Ross E. Dunn and Laura J. Mitchell, Panorama: A World History. New York: McGraw-Hill Education, 2015. 944 pages, illustrations, maps, index and bibliography. $154.56 (hardcover, complete).

 

     It has been very difficult to achieve balance in world history surveys, and though there are now many textbooks for undergraduate and AP world history, produced over the past twenty years by prominent world historians, each has its particular attractions and strengths.
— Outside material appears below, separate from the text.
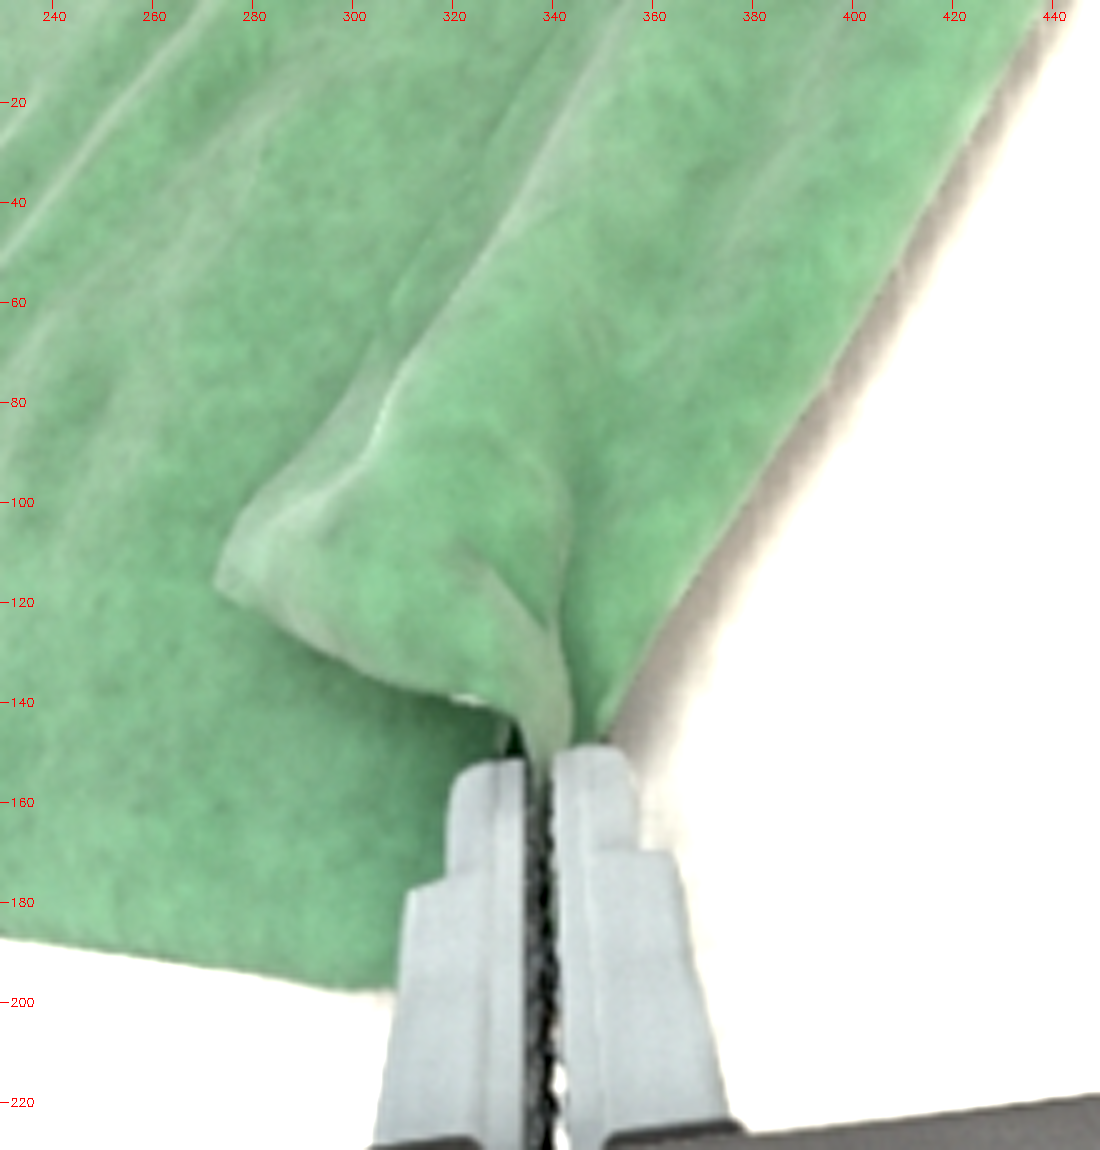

One of the first authors to attempt writing a world history textbook employing the new world history paradigm was Ross E. Dunn, in the late 1980s. Since then, he has championed many projects to bring a global view of the world over time to survey students. Panorama: A World History, by Ross Dunn and Laura Mitchell strikes a balance characteristic of these efforts, between views of history and geography at 30,000 feet and detailed views from ground level, between the grand global view and the kind of detail that makes history interesting and meaningful on a personal level.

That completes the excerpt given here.